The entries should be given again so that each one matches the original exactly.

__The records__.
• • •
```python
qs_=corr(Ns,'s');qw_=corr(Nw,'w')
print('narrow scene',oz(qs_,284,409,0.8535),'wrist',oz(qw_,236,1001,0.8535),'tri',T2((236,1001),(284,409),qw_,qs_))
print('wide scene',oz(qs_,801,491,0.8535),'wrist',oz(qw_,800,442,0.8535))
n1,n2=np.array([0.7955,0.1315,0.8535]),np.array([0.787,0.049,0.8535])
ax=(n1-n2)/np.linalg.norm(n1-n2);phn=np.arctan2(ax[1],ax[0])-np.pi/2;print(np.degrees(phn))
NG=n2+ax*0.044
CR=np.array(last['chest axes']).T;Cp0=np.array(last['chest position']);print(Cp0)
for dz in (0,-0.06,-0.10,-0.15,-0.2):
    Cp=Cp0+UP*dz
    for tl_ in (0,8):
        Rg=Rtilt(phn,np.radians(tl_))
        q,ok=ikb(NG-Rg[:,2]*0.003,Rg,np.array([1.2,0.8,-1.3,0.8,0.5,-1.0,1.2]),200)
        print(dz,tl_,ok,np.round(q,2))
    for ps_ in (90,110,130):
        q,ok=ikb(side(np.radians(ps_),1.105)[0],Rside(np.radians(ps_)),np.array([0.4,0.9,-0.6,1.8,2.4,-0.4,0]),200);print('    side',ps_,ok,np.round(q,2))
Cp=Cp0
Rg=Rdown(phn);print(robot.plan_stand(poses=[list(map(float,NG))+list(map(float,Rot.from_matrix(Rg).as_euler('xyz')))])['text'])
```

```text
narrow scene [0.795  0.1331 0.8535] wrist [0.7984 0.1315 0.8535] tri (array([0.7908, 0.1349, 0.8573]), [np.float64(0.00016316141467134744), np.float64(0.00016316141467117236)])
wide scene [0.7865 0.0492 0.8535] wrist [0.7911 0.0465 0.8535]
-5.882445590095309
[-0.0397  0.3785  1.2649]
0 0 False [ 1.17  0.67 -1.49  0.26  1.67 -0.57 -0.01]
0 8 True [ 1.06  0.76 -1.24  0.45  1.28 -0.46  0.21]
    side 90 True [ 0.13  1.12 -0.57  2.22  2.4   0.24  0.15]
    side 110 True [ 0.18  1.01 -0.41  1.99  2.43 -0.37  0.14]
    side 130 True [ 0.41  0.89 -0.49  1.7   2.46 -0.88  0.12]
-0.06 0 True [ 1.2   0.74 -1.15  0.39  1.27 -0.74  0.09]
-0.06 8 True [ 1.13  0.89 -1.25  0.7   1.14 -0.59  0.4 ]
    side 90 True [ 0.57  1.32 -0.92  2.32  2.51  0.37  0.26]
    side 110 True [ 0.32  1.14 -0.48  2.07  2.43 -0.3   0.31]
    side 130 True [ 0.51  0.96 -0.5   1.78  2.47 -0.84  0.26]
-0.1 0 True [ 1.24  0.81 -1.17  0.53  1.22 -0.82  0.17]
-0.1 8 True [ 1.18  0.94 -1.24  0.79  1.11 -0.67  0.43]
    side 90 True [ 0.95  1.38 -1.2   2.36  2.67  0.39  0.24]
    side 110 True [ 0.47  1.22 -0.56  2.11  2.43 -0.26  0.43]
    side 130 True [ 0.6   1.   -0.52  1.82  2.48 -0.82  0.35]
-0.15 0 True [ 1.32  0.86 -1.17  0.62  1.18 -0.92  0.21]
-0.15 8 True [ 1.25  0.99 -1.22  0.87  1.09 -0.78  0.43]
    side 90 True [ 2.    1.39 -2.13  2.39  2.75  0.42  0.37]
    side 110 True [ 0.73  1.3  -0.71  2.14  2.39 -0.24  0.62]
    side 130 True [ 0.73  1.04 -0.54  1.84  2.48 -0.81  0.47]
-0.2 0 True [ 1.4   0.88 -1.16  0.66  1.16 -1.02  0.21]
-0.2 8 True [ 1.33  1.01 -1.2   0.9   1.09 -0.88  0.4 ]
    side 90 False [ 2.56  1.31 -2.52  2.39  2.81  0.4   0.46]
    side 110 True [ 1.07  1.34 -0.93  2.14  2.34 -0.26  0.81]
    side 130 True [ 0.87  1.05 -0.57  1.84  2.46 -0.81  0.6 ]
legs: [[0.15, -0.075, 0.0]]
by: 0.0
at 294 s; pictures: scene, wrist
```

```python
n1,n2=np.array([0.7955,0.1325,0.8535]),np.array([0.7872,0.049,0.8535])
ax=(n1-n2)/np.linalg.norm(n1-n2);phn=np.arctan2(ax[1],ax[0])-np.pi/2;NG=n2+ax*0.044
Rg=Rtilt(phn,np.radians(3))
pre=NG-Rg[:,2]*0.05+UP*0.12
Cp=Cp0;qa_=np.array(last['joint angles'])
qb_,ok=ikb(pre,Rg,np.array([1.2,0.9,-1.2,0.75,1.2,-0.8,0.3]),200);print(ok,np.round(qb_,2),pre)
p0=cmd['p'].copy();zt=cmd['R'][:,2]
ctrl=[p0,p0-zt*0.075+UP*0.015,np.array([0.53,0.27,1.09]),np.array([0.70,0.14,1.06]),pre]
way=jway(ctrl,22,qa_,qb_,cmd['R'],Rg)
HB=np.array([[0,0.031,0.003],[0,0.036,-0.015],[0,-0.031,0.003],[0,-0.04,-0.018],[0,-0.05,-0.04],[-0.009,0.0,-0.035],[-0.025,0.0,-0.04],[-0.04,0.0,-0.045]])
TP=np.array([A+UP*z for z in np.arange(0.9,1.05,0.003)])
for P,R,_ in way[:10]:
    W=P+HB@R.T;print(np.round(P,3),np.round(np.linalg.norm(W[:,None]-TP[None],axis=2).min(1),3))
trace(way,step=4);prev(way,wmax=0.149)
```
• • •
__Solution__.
```python
qs_=corr(Ns,'s');qw_=corr(Nw,'w')
print('narrow scene',oz(qs_,284,409,0.8535),'wrist',oz(qw_,236,1001,0.8535),'tri',T2((236,1001),(284,409),qw_,qs_))
print('wide scene',oz(qs_,801,491,0.8535),'wrist',oz(qw_,800,442,0.8535))
n1,n2=np.array([0.7955,0.1315,0.8535]),np.array([0.787,0.049,0.8535])
ax=(n1-n2)/np.linalg.norm(n1-n2);phn=np.arctan2(ax[1],ax[0])-np.pi/2;print(np.degrees(phn))
NG=n2+ax*0.044
CR=np.array(last['chest axes']).T;Cp0=np.array(last['chest position']);print(Cp0)
for dz in (0,-0.06,-0.10,-0.15,-0.2):
    Cp=Cp0+UP*dz
    for tl_ in (0,8):
        Rg=Rtilt(phn,np.radians(tl_))
        q,ok=ikb(NG-Rg[:,2]*0.003,Rg,np.array([1.2,0.8,-1.3,0.8,0.5,-1.0,1.2]),200)
        print(dz,tl_,ok,np.round(q,2))
    for ps_ in (90,110,130):
        q,ok=ikb(side(np.radians(ps_),1.105)[0],Rside(np.radians(ps_)),np.array([0.4,0.9,-0.6,1.8,2.4,-0.4,0]),200);print('    side',ps_,ok,np.round(q,2))
Cp=Cp0
Rg=Rdown(phn);print(robot.plan_stand(poses=[list(map(float,NG))+list(map(float,Rot.from_matrix(Rg).as_euler('xyz')))])['text'])
```

```text
narrow scene [0.795  0.1331 0.8535] wrist [0.7984 0.1315 0.8535] tri (array([0.7908, 0.1349, 0.8573]), [np.float64(0.00016316141467134744), np.float64(0.00016316141467117236)])
wide scene [0.7865 0.0492 0.8535] wrist [0.7911 0.0465 0.8535]
-5.882445590095309
[-0.0397  0.3785  1.2649]
0 0 False [ 1.17  0.67 -1.49  0.26  1.67 -0.57 -0.01]
0 8 True [ 1.06  0.76 -1.24  0.45  1.28 -0.46  0.21]
    side 90 True [ 0.13  1.12 -0.57  2.22  2.4   0.24  0.15]
    side 110 True [ 0.18  1.01 -0.41  1.99  2.43 -0.37  0.14]
    side 130 True [ 0.41  0.89 -0.49  1.7   2.46 -0.88  0.12]
-0.06 0 True [ 1.2   0.74 -1.15  0.39  1.27 -0.74  0.09]
-0.06 8 True [ 1.13  0.89 -1.25  0.7   1.14 -0.59  0.4 ]
    side 90 True [ 0.57  1.32 -0.92  2.32  2.51  0.37  0.26]
    side 110 True [ 0.32  1.14 -0.48  2.07  2.43 -0.3   0.31]
    side 130 True [ 0.51  0.96 -0.5   1.78  2.47 -0.84  0.26]
-0.1 0 True [ 1.24  0.81 -1.17  0.53  1.22 -0.82  0.17]
-0.1 8 True [ 1.18  0.94 -1.24  0.79  1.11 -0.67  0.43]
    side 90 True [ 0.95  1.38 -1.2   2.36  2.67  0.39  0.24]
    side 110 True [ 0.47  1.22 -0.56  2.11  2.43 -0.26  0.43]
    side 130 True [ 0.6   1.   -0.52  1.82  2.48 -0.82  0.35]
-0.15 0 True [ 1.32  0.86 -1.17  0.62  1.18 -0.92  0.21]
-0.15 8 True [ 1.25  0.99 -1.22  0.87  1.09 -0.78  0.43]
    side 90 True [ 2.    1.39 -2.13  2.39  2.75  0.42  0.37]
    side 110 True [ 0.73  1.3  -0.71  2.14  2.39 -0.24  0.62]
    side 130 True [ 0.73  1.04 -0.54  1.84  2.48 -0.81  0.47]
-0.2 0 True [ 1.4   0.88 -1.16  0.66  1.16 -1.02  0.21]
-0.2 8 True [ 1.33  1.01 -1.2   0.9   1.09 -0.88  0.4 ]
    side 90 False [ 2.56  1.31 -2.52  2.39  2.81  0.4   0.46]
    side 110 True [ 1.07  1.34 -0.93  2.14  2.34 -0.26  0.81]
    side 130 True [ 0.87  1.05 -0.57  1.84  2.46 -0.81  0.6 ]
legs: [[0.15, -0.075, 0.0]]
by: 0.0
at 294 s; pictures: scene, wrist
```

```python
n1,n2=np.array([0.7955,0.1325,0.8535]),np.array([0.7872,0.049,0.8535])
ax=(n1-n2)/np.linalg.norm(n1-n2);phn=np.arctan2(ax[1],ax[0])-np.pi/2;NG=n2+ax*0.044
Rg=Rtilt(phn,np.radians(3))
pre=NG-Rg[:,2]*0.05+UP*0.12
Cp=Cp0;qa_=np.array(last['joint angles'])
qb_,ok=ikb(pre,Rg,np.array([1.2,0.9,-1.2,0.75,1.2,-0.8,0.3]),200);print(ok,np.round(qb_,2),pre)
p0=cmd['p'].copy();zt=cmd['R'][:,2]
ctrl=[p0,p0-zt*0.075+UP*0.015,np.array([0.53,0.27,1.09]),np.array([0.70,0.14,1.06]),pre]
way=jway(ctrl,22,qa_,qb_,cmd['R'],Rg)
HB=np.array([[0,0.031,0.003],[0,0.036,-0.015],[0,-0.031,0.003],[0,-0.04,-0.018],[0,-0.05,-0.04],[-0.009,0.0,-0.035],[-0.025,0.0,-0.04],[-0.04,0.0,-0.045]])
TP=np.array([A+UP*z for z in np.arange(0.9,1.05,0.003)])
for P,R,_ in way[:10]:
    W=P+HB@R.T;print(np.round(P,3),np.round(np.linalg.norm(W[:,None]-TP[None],axis=2).min(1),3))
trace(way,step=4);prev(way,wmax=0.149)
```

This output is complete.